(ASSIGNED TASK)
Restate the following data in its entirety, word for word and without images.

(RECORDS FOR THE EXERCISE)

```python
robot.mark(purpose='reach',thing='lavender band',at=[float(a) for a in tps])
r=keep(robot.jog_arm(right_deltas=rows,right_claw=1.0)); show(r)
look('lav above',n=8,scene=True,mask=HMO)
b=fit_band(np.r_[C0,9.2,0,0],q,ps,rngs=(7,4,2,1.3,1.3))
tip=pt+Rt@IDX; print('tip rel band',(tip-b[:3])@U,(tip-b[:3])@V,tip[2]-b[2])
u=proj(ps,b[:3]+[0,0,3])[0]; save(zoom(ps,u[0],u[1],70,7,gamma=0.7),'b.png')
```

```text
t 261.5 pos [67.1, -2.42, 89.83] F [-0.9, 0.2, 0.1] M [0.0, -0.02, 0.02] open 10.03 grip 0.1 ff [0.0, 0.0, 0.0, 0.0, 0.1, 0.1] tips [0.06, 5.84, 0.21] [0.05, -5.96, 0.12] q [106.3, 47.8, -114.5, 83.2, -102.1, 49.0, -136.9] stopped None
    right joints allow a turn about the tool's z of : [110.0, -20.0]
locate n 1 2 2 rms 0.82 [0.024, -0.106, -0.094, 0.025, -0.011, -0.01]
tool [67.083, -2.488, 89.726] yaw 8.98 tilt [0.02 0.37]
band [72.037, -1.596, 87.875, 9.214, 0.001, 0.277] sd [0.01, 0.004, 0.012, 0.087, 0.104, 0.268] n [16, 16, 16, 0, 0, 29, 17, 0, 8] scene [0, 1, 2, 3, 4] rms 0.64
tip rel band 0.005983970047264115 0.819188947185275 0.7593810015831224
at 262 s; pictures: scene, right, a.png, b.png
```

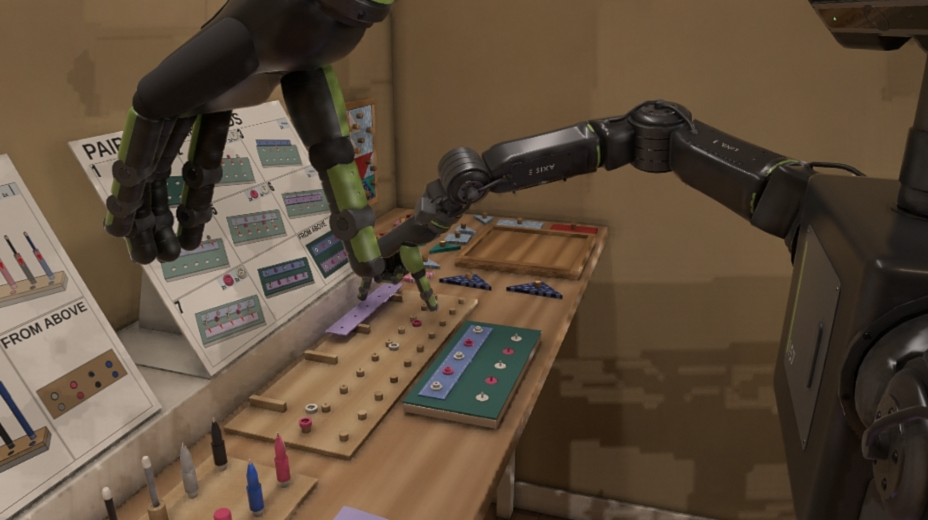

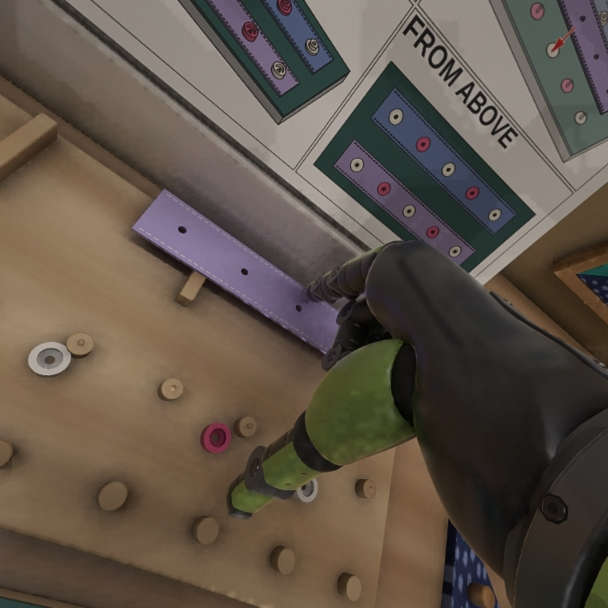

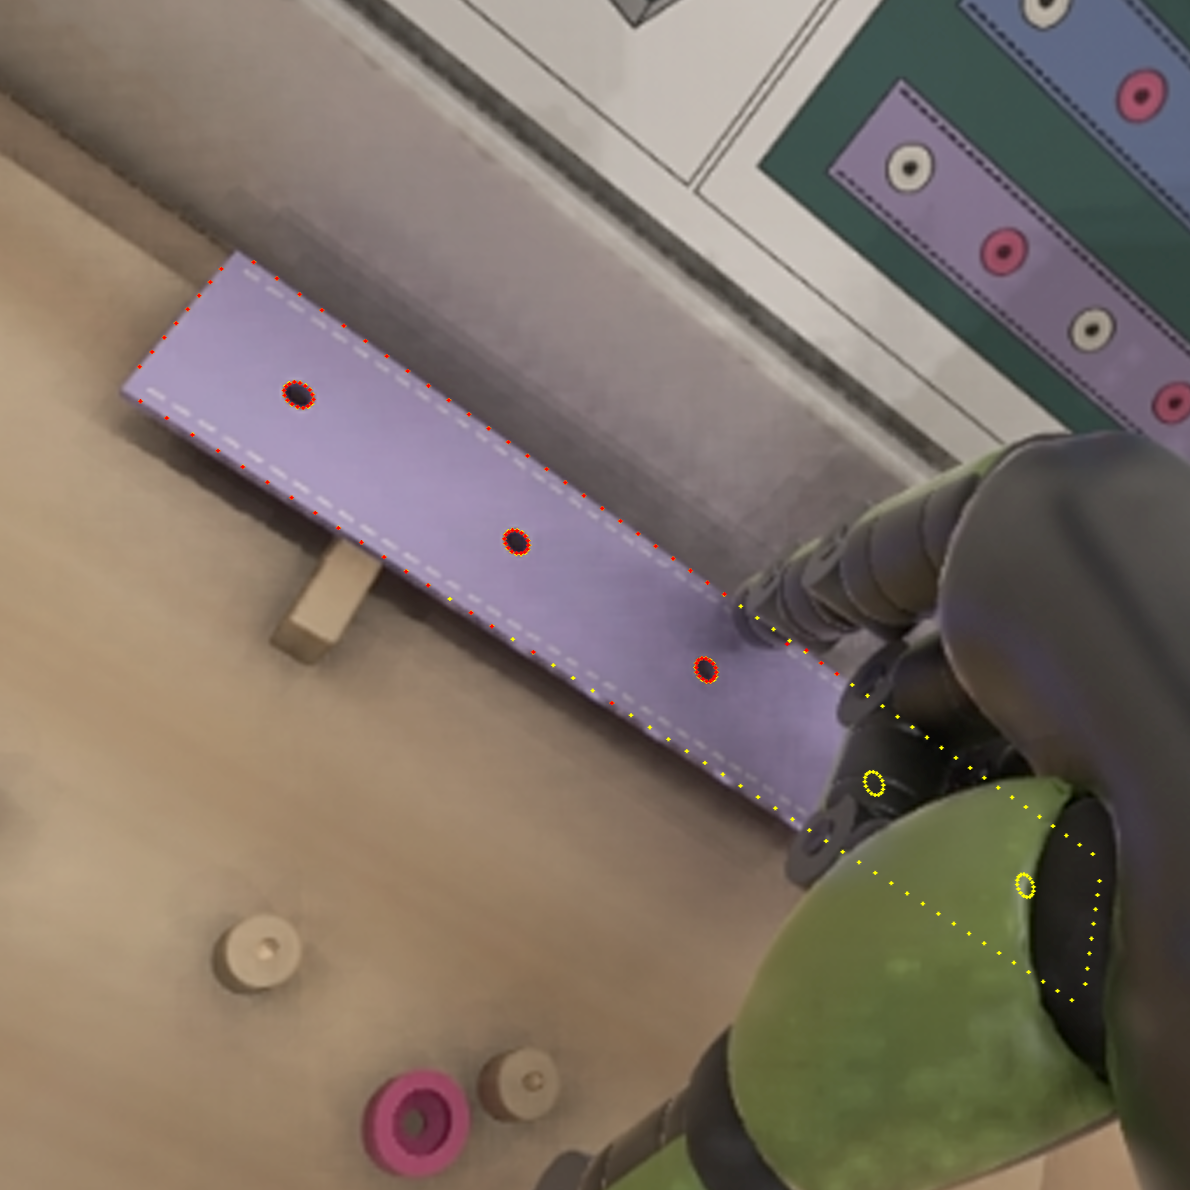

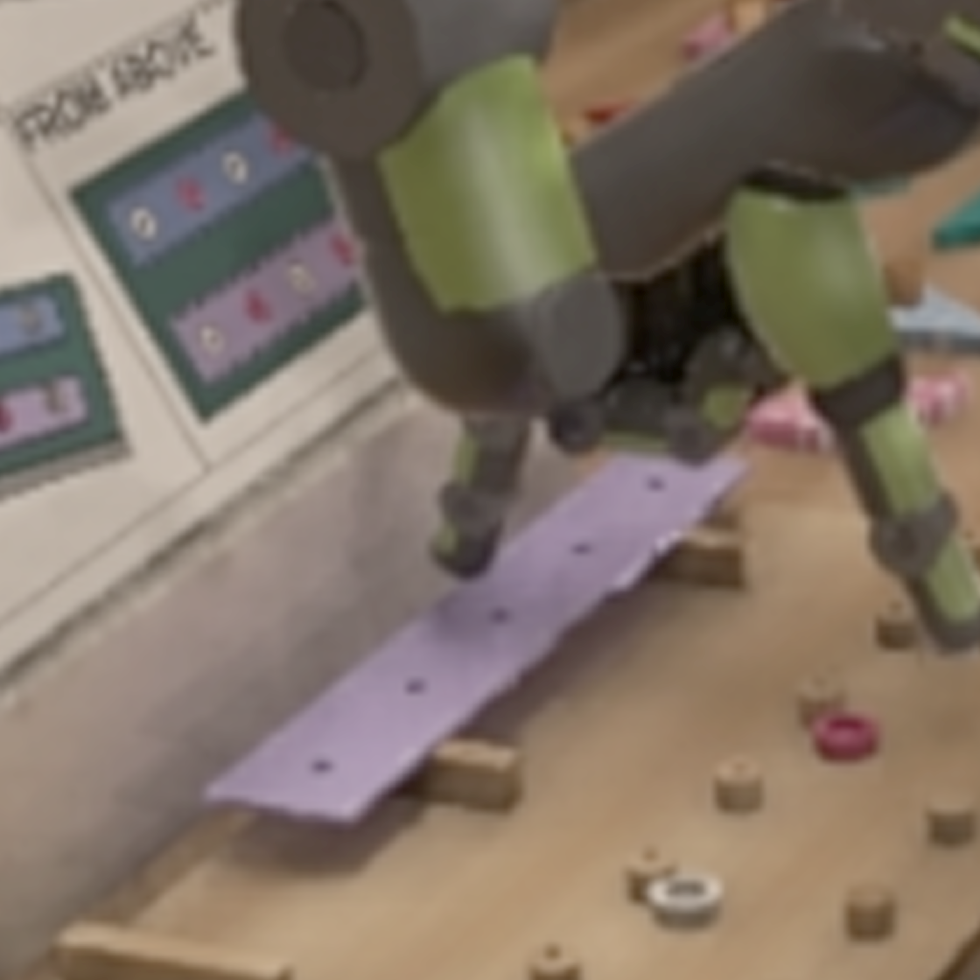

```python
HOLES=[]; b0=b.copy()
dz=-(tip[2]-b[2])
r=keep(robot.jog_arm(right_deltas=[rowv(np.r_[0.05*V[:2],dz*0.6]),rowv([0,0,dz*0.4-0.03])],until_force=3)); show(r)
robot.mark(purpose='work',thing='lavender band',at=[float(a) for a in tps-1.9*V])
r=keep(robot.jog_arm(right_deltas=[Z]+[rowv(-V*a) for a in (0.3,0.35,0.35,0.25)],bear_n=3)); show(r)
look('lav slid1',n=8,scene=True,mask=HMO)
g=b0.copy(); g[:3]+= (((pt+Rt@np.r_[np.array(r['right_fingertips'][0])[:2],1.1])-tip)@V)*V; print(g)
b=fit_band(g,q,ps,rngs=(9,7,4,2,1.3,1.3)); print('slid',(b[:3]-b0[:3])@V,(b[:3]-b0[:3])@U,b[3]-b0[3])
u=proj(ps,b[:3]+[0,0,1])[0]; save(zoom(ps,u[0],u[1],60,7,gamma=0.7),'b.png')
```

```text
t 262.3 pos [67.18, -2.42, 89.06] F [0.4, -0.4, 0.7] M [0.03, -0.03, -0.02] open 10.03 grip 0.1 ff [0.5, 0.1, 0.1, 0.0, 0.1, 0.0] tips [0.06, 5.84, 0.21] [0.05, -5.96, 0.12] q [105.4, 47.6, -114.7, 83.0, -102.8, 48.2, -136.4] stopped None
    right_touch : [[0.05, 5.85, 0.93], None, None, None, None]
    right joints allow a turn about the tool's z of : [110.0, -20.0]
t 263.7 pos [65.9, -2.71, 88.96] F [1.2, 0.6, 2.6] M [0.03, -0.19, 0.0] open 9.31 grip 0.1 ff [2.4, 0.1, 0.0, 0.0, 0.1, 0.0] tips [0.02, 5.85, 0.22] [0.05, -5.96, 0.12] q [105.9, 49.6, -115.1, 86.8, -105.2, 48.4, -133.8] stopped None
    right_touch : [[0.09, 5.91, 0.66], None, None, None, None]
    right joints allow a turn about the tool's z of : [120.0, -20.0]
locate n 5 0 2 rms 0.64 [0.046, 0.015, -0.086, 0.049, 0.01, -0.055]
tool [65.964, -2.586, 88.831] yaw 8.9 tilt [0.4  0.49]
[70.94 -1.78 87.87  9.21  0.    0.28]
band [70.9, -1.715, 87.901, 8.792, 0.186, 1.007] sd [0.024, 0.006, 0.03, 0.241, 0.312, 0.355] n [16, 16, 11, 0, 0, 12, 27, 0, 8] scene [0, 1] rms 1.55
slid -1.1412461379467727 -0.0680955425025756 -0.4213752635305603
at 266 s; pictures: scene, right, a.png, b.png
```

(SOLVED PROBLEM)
```python
robot.mark(purpose='reach',thing='lavender band',at=[float(a) for a in tps])
r=keep(robot.jog_arm(right_deltas=rows,right_claw=1.0)); show(r)
look('lav above',n=8,scene=True,mask=HMO)
b=fit_band(np.r_[C0,9.2,0,0],q,ps,rngs=(7,4,2,1.3,1.3))
tip=pt+Rt@IDX; print('tip rel band',(tip-b[:3])@U,(tip-b[:3])@V,tip[2]-b[2])
u=proj(ps,b[:3]+[0,0,3])[0]; save(zoom(ps,u[0],u[1],70,7,gamma=0.7),'b.png')
```

```text
t 261.5 pos [67.1, -2.42, 89.83] F [-0.9, 0.2, 0.1] M [0.0, -0.02, 0.02] open 10.03 grip 0.1 ff [0.0, 0.0, 0.0, 0.0, 0.1, 0.1] tips [0.06, 5.84, 0.21] [0.05, -5.96, 0.12] q [106.3, 47.8, -114.5, 83.2, -102.1, 49.0, -136.9] stopped None
    right joints allow a turn about the tool's z of : [110.0, -20.0]
locate n 1 2 2 rms 0.82 [0.024, -0.106, -0.094, 0.025, -0.011, -0.01]
tool [67.083, -2.488, 89.726] yaw 8.98 tilt [0.02 0.37]
band [72.037, -1.596, 87.875, 9.214, 0.001, 0.277] sd [0.01, 0.004, 0.012, 0.087, 0.104, 0.268] n [16, 16, 16, 0, 0, 29, 17, 0, 8] scene [0, 1, 2, 3, 4] rms 0.64
tip rel band 0.005983970047264115 0.819188947185275 0.7593810015831224
at 262 s; pictures: scene, right, a.png, b.png
```





```python
HOLES=[]; b0=b.copy()
dz=-(tip[2]-b[2])
r=keep(robot.jog_arm(right_deltas=[rowv(np.r_[0.05*V[:2],dz*0.6]),rowv([0,0,dz*0.4-0.03])],until_force=3)); show(r)
robot.mark(purpose='work',thing='lavender band',at=[float(a) for a in tps-1.9*V])
r=keep(robot.jog_arm(right_deltas=[Z]+[rowv(-V*a) for a in (0.3,0.35,0.35,0.25)],bear_n=3)); show(r)
look('lav slid1',n=8,scene=True,mask=HMO)
g=b0.copy(); g[:3]+= (((pt+Rt@np.r_[np.array(r['right_fingertips'][0])[:2],1.1])-tip)@V)*V; print(g)
b=fit_band(g,q,ps,rngs=(9,7,4,2,1.3,1.3)); print('slid',(b[:3]-b0[:3])@V,(b[:3]-b0[:3])@U,b[3]-b0[3])
u=proj(ps,b[:3]+[0,0,1])[0]; save(zoom(ps,u[0],u[1],60,7,gamma=0.7),'b.png')
```

```text
t 262.3 pos [67.18, -2.42, 89.06] F [0.4, -0.4, 0.7] M [0.03, -0.03, -0.02] open 10.03 grip 0.1 ff [0.5, 0.1, 0.1, 0.0, 0.1, 0.0] tips [0.06, 5.84, 0.21] [0.05, -5.96, 0.12] q [105.4, 47.6, -114.7, 83.0, -102.8, 48.2, -136.4] stopped None
    right_touch : [[0.05, 5.85, 0.93], None, None, None, None]
    right joints allow a turn about the tool's z of : [110.0, -20.0]
t 263.7 pos [65.9, -2.71, 88.96] F [1.2, 0.6, 2.6] M [0.03, -0.19, 0.0] open 9.31 grip 0.1 ff [2.4, 0.1, 0.0, 0.0, 0.1, 0.0] tips [0.02, 5.85, 0.22] [0.05, -5.96, 0.12] q [105.9, 49.6, -115.1, 86.8, -105.2, 48.4, -133.8] stopped None
    right_touch : [[0.09, 5.91, 0.66], None, None, None, None]
    right joints allow a turn about the tool's z of : [120.0, -20.0]
locate n 5 0 2 rms 0.64 [0.046, 0.015, -0.086, 0.049, 0.01, -0.055]
tool [65.964, -2.586, 88.831] yaw 8.9 tilt [0.4  0.49]
[70.94 -1.78 87.87  9.21  0.    0.28]
band [70.9, -1.715, 87.901, 8.792, 0.186, 1.007] sd [0.024, 0.006, 0.03, 0.241, 0.312, 0.355] n [16, 16, 11, 0, 0, 12, 27, 0, 8] scene [0, 1] rms 1.55
slid -1.1412461379467727 -0.0680955425025756 -0.4213752635305603
at 266 s; pictures: scene, right, a.png, b.png
```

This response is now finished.